The partnership is based on a value-based care design that includes no monthly premiums, no copays for primary care physician office visits and no costs for a 30-day supply of Tier-1 prescription drugs. Also, unlike other HMOs, patients won’t need referrals to see in-network specialists. One tenet of value-based benefit design is offering low or no-cost care in hopes that members will get less expensive preventive care rather than wait to see a doctor when health problems are further down the road.
The Cleveland Clinic/Humana partnership is the latest in a string of hospitals and health systems working with payers on insurance products. Nearby, University Hospitals announced last month that it’s working with SummaCare Medicare on MA plans.
Payers have also increasingly moved into the MA market and have benefited financially as a result. Humana announced this year that it’s completely leaving the Affordable Care Act (ACA) exchanges in 2018 and instead investing more in the MA population. Payers see more upside in the MA market, which gets a steady stream of healthier Baby Boomers entering each year to help offset the sicker, older members. UnitedHealth even said earlier this year that it expects half of all Medicare beneficiaries will have an MA plan one day.

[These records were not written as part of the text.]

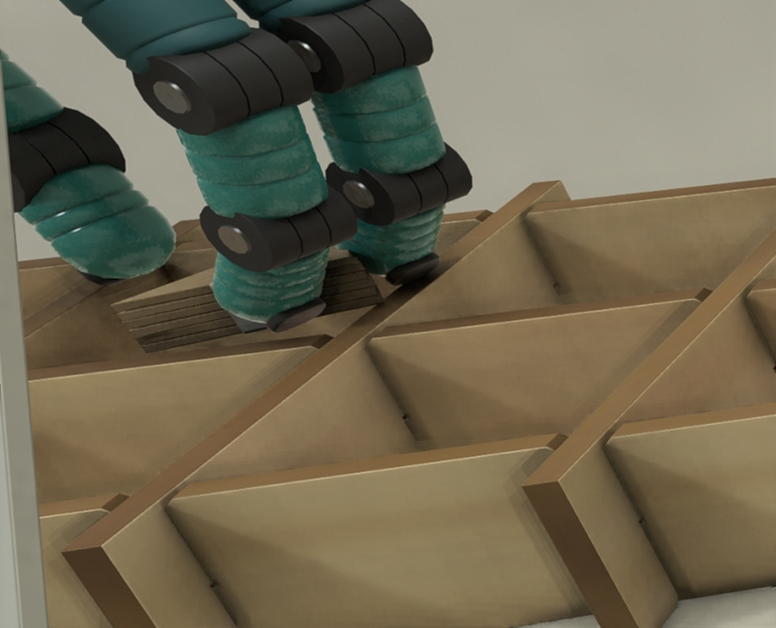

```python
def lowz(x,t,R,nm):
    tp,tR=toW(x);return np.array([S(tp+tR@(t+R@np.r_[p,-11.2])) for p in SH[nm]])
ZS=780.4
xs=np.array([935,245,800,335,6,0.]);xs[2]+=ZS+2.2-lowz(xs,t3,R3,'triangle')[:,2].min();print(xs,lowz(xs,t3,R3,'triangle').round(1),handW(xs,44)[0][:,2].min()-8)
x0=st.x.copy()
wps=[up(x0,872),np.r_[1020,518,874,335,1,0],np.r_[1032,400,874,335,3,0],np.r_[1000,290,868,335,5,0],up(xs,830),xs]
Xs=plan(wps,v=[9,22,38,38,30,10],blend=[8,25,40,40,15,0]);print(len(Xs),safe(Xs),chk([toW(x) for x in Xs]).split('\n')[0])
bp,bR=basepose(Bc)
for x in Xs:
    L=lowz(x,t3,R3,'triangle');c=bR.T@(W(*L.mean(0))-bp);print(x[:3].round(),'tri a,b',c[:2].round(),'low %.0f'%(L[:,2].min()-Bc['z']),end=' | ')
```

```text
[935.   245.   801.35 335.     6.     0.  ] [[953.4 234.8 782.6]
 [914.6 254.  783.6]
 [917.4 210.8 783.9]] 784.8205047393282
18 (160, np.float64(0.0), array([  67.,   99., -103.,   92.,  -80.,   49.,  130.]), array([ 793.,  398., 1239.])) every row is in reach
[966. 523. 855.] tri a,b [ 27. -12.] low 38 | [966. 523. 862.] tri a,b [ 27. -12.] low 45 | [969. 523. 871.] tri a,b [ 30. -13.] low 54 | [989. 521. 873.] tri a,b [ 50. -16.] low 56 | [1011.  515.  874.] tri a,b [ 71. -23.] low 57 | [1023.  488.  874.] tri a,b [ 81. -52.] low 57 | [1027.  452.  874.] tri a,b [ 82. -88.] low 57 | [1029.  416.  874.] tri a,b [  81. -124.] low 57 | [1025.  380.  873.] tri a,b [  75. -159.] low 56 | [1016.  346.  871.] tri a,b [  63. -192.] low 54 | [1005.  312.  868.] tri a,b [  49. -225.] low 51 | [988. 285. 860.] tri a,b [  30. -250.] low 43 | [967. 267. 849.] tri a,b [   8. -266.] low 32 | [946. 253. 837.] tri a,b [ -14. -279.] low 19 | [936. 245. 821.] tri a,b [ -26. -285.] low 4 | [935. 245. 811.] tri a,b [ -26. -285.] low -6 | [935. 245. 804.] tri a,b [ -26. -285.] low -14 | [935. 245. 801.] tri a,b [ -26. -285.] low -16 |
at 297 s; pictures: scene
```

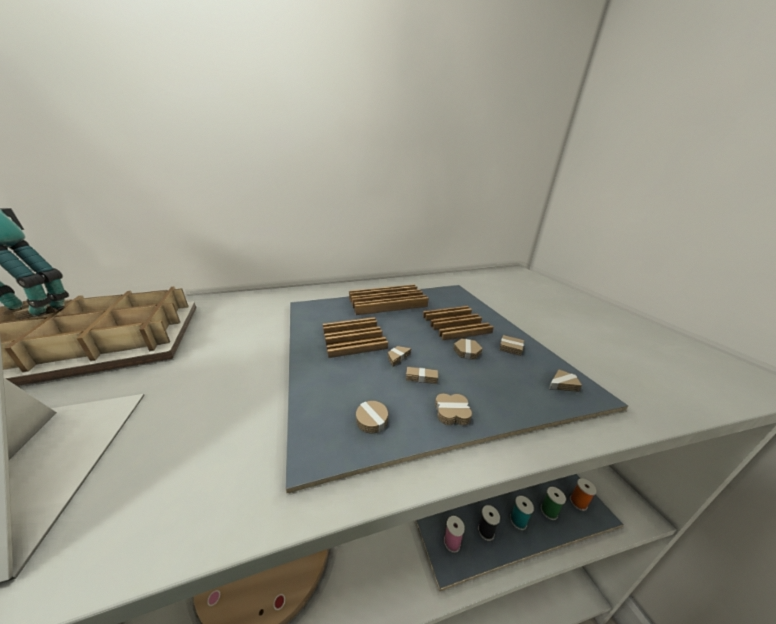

Payer-provider partnerships are also on the rise. About 200 have launched in the past five years, Thomas Robinson, partner at Oliver Wyman, recently told Healthcare Dive. The overwhelming majority emphasize value-based compensation in some way. "The point of these partnerships is to create something new, rather than just building the same old offerings with a narrow network. Successful partnerships will take the opportunity to innovate around the product and experience now that the incentives, insight, investment and integration are all for it," he said.
In more good news for the MA market, those with MA plans will have more choices and lower premiums in 2018, according to the CMS. Enrollment is expected to increase by 9% to 20.4 million in 2018, which is more than one-third of Medicare enrollees.

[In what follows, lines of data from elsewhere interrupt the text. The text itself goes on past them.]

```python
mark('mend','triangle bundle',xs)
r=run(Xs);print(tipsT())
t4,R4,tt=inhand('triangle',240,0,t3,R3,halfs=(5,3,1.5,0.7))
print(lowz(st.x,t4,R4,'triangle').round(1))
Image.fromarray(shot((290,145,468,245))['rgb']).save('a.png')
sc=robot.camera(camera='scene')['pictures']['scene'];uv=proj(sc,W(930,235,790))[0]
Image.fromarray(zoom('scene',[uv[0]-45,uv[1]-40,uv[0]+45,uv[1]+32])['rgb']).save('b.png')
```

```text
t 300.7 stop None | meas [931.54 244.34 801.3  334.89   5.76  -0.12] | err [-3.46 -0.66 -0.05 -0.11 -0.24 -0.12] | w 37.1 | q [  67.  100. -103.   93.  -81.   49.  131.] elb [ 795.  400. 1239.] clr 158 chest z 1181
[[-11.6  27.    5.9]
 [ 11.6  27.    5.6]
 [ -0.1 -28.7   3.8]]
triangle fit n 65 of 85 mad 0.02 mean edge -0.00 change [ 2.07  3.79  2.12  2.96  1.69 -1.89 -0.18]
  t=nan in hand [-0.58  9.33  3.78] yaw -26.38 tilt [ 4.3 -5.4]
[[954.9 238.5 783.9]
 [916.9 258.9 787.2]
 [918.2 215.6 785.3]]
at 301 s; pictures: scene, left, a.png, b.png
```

In addition to its MA plans, Cleveland Clinic’s is co-branding plans both on and off the Ohio ACA exchanges with Oscar next year. Consumers in Cuyahoga, Summit, Lorain, Medina and Lake counties will have the opportunity to sign up for a co-branded individual plan. The plan will match members with a Cleveland Clinic care team and an Oscar concierge team. Members will have free round-the-clock access to Doctor on Call and the health system’s Express Care Online.